Depuis ici, les lignes se conjuguent en cette Trame
Qui se tissent depuis L’Aube qui se décline
En Celle qui est de toute Éternité
En ce grain, j’ai vu mille étoiles
En ces mille étoiles, j’ai vu Ton Reflet
Ô Beauté qui se veut voir
Et qui se veut m’étreindre
Suspendue en Ton Image
Je T’offre ce qui n’est que Ta Volonté
En cette Révérence, en cette crucialité
Lors que tout se pressent en ce Noble Toucher
Je suis errante et aussi retrouvée
Est-il une autre Possibilité en Ta Gouvernance
Lors que Tu as décrété et encore décrété?
Suis-je à retrouver cette Parfaite intimité
Lors que Tu es ce que Tu es?
Ô ma Vie!
Ô ma Joie!
Douceur affleurante des seuls parfums de Ta Présence!
En Ton Premier Royaume est La Clé de La Vision
D’argent, elle se veut Immaculée et Resplendissance
La Terre est Le Prétexte de chaque Solstice
En Son Lever perpétuel, en Son même Coucher est La Jointure
Le Tissage est une Danse Axiale!
Lors qu’elle se perçoit, j’entre en son mouvement
Ici et là-bas
En ce Visage qui est tantôt Voile et tantôt Nudité
Toi Le Maître des Deux Voies
Toi qui ouvres et qui fermes
Toi qui n’as ni Commencement, ni Fin
Le Roi de tous Les Mystères
En ce Désert, j’ai saisi un grain
Tu as dit: j’y suis!
Louange à Toi Seigneur!
J’ai dit: en ce grain j’ai vu tous les Grains!
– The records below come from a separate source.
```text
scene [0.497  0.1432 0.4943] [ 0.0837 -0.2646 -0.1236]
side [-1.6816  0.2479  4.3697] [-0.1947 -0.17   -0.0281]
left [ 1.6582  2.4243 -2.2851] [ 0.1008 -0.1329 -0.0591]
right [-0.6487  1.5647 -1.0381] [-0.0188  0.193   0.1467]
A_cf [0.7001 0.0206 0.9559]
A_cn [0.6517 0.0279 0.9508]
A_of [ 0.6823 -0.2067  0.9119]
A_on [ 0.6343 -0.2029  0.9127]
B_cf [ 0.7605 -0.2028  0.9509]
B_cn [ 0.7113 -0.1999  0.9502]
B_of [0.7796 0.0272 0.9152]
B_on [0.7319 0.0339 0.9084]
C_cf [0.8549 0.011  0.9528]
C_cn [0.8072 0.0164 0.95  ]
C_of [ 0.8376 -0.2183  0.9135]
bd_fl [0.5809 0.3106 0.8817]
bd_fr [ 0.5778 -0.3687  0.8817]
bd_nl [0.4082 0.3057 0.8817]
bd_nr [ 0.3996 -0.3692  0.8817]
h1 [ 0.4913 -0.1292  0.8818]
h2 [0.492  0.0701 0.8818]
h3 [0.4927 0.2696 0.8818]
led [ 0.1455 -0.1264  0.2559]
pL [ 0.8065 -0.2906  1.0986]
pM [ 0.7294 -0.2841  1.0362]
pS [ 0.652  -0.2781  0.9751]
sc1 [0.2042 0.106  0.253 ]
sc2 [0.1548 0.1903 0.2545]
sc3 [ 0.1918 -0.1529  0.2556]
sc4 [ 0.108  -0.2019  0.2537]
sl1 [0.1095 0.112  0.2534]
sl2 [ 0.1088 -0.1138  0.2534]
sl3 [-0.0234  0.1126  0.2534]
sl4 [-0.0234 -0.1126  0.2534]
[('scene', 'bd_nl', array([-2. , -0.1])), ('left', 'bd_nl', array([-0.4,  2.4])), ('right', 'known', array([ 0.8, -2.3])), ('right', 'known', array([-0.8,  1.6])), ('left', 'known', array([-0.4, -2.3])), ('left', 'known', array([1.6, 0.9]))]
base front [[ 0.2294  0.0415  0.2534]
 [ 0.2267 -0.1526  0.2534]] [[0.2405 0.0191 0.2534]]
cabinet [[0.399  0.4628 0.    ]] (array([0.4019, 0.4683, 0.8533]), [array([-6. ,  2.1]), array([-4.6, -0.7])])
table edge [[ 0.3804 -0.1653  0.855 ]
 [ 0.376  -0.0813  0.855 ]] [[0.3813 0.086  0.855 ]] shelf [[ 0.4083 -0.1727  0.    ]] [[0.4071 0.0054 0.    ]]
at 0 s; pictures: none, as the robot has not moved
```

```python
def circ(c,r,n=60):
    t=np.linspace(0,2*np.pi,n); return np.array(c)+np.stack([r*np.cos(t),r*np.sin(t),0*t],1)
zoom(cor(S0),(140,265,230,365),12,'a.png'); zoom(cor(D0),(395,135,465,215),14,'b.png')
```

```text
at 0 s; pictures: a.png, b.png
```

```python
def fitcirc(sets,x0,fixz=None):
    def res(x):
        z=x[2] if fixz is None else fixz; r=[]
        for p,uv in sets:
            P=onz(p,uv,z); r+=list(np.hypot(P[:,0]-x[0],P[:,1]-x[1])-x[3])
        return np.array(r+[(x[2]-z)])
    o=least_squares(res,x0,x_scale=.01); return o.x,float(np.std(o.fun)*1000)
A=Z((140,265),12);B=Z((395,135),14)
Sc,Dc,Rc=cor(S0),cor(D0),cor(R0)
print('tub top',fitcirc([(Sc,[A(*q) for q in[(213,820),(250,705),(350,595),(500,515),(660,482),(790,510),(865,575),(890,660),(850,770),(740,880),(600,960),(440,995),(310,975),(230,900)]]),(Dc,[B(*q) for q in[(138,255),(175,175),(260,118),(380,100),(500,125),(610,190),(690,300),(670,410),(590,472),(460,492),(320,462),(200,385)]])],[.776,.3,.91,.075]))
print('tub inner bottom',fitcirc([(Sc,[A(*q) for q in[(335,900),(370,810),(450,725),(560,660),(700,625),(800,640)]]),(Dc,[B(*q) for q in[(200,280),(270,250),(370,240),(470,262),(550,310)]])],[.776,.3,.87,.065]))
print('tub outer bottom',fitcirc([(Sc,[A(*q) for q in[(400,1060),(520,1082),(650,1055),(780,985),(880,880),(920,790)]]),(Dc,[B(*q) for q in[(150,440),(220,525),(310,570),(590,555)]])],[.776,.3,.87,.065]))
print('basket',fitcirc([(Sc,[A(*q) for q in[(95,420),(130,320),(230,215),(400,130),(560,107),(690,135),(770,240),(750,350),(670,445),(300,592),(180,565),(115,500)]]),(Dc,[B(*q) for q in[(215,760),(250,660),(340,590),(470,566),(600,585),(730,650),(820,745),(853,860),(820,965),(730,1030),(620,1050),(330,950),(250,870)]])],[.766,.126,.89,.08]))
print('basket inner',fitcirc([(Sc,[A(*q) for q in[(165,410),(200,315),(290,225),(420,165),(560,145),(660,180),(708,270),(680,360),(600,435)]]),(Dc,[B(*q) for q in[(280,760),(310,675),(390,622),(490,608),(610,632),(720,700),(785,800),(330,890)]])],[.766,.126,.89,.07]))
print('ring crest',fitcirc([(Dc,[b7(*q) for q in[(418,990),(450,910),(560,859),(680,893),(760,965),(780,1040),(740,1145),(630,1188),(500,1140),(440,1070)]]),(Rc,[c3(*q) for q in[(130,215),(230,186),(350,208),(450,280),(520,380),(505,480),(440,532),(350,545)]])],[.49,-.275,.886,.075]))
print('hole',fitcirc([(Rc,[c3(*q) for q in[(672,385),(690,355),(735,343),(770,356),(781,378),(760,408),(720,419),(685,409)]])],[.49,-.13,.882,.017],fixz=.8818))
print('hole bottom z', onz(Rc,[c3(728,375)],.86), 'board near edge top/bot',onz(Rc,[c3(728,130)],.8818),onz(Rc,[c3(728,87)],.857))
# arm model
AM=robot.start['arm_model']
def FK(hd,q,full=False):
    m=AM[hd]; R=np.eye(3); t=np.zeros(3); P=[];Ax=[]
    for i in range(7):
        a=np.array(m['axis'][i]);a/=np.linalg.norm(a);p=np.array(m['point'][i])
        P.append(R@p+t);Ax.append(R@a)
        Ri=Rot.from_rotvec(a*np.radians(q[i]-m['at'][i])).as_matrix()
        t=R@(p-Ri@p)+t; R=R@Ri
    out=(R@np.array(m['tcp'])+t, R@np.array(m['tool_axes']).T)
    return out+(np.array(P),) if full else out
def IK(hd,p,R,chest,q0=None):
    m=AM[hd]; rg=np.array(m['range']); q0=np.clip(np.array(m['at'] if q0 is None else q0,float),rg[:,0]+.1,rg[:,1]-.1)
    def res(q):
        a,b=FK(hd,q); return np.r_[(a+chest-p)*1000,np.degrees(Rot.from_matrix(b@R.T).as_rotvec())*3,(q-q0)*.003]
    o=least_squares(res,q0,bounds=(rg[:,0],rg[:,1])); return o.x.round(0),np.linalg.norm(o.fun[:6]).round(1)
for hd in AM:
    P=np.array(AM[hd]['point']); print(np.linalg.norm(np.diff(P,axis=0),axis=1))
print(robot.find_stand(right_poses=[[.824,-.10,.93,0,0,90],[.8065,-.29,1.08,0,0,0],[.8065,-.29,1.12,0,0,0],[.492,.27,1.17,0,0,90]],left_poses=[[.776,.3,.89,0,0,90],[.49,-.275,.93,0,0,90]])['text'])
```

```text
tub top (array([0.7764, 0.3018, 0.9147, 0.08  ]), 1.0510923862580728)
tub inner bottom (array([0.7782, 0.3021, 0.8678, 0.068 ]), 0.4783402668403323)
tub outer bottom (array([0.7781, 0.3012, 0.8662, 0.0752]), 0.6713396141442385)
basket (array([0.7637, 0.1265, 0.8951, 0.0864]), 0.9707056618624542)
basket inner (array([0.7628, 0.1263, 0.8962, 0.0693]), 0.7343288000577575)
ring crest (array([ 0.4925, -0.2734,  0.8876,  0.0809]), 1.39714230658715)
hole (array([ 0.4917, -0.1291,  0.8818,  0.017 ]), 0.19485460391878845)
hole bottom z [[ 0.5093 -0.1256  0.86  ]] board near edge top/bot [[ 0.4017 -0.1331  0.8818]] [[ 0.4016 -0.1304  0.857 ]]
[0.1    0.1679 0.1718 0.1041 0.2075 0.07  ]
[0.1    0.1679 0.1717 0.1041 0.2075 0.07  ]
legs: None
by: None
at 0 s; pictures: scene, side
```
Louange à Toi autant de fois qu’il y a de grains en ce désert!
J’ai dit: Si Ton désert est empli de Toi,
Si Tu m’as donné La Conscience du Grain,
Si Tu m’as donné La Conscience de Toi en ce grain
Si Tu m’as donné Tous ces grains qui sont Louanges de Toi,
Alors, je n’ai plus besoin de rien!
Depuis La Première Clé qui est ce Monde, est une autre Clé
D’Or, cette fois, donnant accès à toutes Voies
Devenir de L’Être qui voyage en Toi
Les vagues sont les vagues de Ta Gloire
Le Temps n’est plus Le Temps
Il est Trois dimensions
Lors que L’Oeil de La Source est à voir
Les Flux de La Présence
Sont Ascension et Descente
En ce mouvement des Croisées Perpétuelles.